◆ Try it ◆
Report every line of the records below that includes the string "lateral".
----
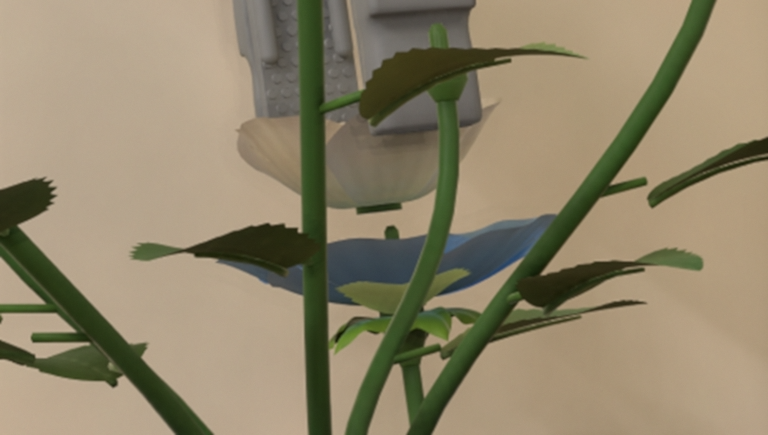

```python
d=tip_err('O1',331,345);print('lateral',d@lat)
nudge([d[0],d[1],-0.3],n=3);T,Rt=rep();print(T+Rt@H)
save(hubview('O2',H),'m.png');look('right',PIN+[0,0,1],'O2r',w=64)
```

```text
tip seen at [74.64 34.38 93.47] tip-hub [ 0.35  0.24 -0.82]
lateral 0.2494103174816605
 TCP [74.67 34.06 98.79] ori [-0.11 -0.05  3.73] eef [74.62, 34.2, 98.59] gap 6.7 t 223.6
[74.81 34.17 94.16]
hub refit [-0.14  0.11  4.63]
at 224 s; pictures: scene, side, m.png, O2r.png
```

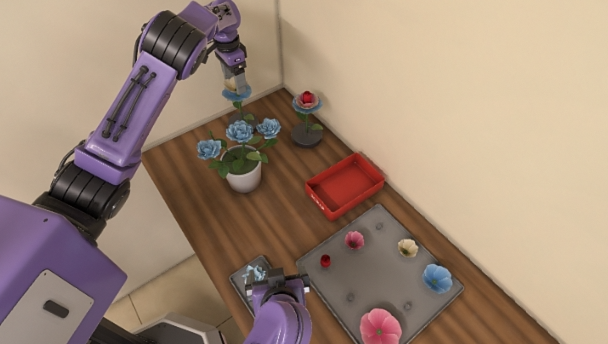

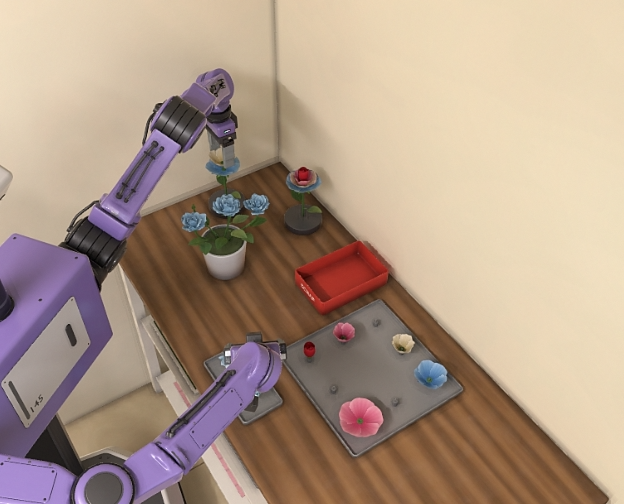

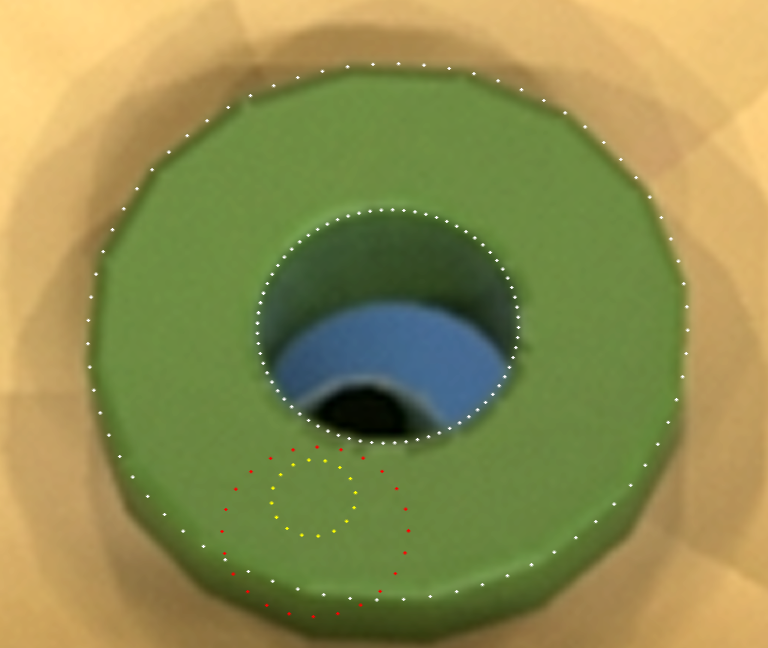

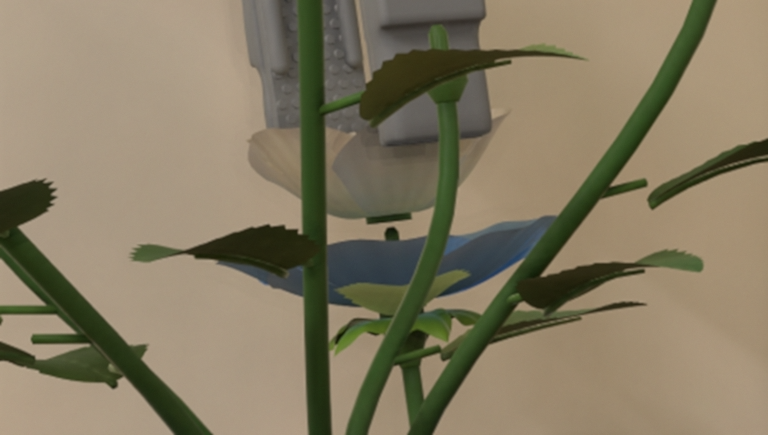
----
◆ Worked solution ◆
d=tip_err('O1',331,345);print('lateral',d@lat)
lateral 0.2494103174816605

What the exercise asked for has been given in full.